[dpdk-dev] [PATCH v2 2/4] net/mlx4: spawn rdma-core dependency plug-in

Marcelo Ricardo Leitner mleitner at redhat.com
Sun Jan 28 12:17:49 CET 2018


Hi Shahaf,

On Sun, Jan 28, 2018 at 09:04:36AM +0000, Shahaf Shuler wrote:
> Hi Marcelo, 
> 
> Saturday, January 27, 2018 5:03 PM, Marcelo Ricardo Leitner:
> > On Fri, Jan 26, 2018 at 03:19:00PM +0100, Adrien Mazarguil wrote:
> > ...
> > > +static int
> > > +mlx4_glue_init(void)
> > > +{
> > > +	char file[] = "/tmp/" MLX4_DRIVER_NAME "_XXXXXX";
> > > +	int fd = mkstemp(file);
> > ...
> > > +	while (off != mlx4_glue_lib_size) {
> > > +		ssize_t ret;
> > > +
> > > +		ret = write(fd, (const uint8_t *)mlx4_glue_lib + off,
> > > +			    mlx4_glue_lib_size - off);
> > > +		if (ret == -1) {
> > > +			if (errno != EINTR) {
> > > +				rte_errno = errno;
> > > +				goto glue_error;
> > > +			}
> > > +			ret = 0;
> > > +		}
> > > +		off += ret;
> > > +	}
> > > +	close(fd);
> > > +	fd = -1;
> > > +	handle = dlopen(file, RTLD_LAZY);
> > > +	unlink(file);
> > 
> > This is a potential security issue. There are no guarantees that the file
> > dlopen() will open is the file that was just written above. It could have been
> > changed by something else in between.
> 
> Can you further explain what are the potential risks you want to
> protect from?

It is different in some aspects,

> I think this issue is not different from regular file protection
> under Linux. 

in regular files we can ensure the right selinux contexts and
permissions are set, which is not the case here.

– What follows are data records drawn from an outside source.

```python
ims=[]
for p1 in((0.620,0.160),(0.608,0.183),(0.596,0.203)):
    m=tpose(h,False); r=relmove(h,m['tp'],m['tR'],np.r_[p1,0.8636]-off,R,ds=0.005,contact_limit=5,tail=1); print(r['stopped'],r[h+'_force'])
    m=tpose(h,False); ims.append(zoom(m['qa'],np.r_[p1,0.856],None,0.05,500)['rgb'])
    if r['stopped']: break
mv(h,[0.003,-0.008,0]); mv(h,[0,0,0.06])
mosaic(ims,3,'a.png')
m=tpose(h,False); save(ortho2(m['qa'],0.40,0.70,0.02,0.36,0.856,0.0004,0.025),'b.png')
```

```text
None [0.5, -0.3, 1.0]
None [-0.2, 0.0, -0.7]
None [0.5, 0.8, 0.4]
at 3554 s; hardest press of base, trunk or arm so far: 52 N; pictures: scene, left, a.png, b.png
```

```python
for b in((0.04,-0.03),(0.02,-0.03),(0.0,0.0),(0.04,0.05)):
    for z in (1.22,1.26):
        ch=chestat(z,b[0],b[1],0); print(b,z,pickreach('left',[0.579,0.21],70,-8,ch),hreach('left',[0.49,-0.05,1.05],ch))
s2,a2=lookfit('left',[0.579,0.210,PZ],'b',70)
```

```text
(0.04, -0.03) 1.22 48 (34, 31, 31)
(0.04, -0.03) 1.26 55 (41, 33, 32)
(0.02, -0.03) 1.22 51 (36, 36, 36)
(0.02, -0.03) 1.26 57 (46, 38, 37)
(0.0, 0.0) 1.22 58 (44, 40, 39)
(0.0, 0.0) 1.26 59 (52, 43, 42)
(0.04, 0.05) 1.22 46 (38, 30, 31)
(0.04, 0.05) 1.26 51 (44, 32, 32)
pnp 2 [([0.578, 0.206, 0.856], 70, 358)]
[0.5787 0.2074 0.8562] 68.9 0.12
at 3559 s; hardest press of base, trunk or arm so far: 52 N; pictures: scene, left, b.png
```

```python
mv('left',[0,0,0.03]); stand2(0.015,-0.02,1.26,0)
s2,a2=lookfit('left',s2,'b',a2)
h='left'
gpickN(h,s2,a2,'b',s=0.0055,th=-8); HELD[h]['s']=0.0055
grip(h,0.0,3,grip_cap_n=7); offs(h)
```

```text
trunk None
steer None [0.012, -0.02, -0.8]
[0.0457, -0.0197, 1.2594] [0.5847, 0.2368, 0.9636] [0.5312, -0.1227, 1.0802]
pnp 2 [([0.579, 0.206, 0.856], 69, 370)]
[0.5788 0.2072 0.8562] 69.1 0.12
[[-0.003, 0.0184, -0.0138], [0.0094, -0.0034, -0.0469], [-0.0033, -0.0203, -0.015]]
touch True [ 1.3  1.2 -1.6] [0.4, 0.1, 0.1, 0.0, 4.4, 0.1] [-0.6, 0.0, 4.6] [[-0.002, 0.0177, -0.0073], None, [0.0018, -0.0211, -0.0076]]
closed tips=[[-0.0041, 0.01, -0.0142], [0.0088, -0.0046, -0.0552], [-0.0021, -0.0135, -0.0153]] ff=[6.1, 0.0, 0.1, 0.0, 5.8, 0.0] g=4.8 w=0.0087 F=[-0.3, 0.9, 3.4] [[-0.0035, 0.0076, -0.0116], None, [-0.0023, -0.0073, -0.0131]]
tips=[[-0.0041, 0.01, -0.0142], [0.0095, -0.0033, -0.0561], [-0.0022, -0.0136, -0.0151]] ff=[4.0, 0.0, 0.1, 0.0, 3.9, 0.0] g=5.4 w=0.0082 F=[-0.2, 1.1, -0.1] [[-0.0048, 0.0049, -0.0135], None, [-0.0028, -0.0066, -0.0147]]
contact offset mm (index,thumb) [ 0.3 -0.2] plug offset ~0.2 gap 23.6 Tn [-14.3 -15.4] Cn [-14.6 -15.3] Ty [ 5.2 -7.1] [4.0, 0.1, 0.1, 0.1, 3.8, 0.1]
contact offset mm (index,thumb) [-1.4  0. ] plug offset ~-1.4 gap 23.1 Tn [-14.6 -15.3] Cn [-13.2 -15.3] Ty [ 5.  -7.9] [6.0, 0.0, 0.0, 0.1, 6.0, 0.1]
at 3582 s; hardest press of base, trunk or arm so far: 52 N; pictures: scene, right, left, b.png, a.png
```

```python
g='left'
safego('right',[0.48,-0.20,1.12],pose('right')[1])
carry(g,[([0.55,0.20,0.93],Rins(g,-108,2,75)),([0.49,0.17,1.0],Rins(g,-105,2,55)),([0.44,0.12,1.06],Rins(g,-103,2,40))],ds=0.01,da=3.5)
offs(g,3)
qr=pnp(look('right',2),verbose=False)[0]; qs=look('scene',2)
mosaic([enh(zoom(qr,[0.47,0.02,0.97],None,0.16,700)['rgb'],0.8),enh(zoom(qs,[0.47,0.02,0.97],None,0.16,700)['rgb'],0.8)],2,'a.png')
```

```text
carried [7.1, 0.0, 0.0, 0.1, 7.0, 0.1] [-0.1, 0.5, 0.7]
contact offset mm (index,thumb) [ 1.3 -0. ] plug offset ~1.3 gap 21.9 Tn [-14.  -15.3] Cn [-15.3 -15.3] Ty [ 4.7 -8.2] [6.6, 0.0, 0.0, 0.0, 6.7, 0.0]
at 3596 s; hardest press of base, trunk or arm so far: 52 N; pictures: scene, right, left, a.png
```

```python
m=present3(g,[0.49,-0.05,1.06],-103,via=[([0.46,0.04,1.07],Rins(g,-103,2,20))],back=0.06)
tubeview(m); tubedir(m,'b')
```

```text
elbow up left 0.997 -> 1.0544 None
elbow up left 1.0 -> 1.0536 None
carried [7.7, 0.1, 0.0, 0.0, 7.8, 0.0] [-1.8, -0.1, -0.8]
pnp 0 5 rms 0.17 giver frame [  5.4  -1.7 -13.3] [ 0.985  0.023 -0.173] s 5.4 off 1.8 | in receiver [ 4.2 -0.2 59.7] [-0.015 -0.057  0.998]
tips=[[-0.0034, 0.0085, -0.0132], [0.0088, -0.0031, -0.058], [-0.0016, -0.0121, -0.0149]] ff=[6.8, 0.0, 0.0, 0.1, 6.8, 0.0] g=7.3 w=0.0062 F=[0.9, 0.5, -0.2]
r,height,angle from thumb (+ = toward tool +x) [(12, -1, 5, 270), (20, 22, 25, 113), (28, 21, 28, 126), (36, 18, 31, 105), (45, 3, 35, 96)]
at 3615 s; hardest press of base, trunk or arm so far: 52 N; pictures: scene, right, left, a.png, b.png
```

/usr could be even mounted as R/O and files just loaded from there,
while with this approach you're allocating a new file on a temporary
dir, which potentially is using extra RAM memory to store it and then
load it.

> 
> If the DPDK process ran by root, then this approach is no less
> secure than the previous version of the patches that dlopen the
> /usr/lib/libibverbs.so and /usr/lib/libmlx5.so.  root can also
> change them before the dlopen. 

Maybe, and though that probably would leave traces in the system that
that happened.

> In fact in terms of security, root user can intentionally damage the
> system in many other ways.

And a SELinux (mis)configuration could grant (unexpected) write access
to the file for some other, non-root, user.

> 
> If the DPDK process ran by regular user X, then the only users that
> are allowed to modify the file created are user X and possibly root.
> Other users will not have write permission to it.
> if the same user change this temporary file, then it damages itself
> only, as the DPDK process run by it will probably won't lunch. 

Let's work this from the other PoV: why embed the library in dpdk
binary? How is it any more stable than regular libraries?

If it's just to hide it from rpm dependency generator, there is
probably a cleaner way to do it. For example, packaging the lib in a
sub-package, or maybe some more tricky rpm macro.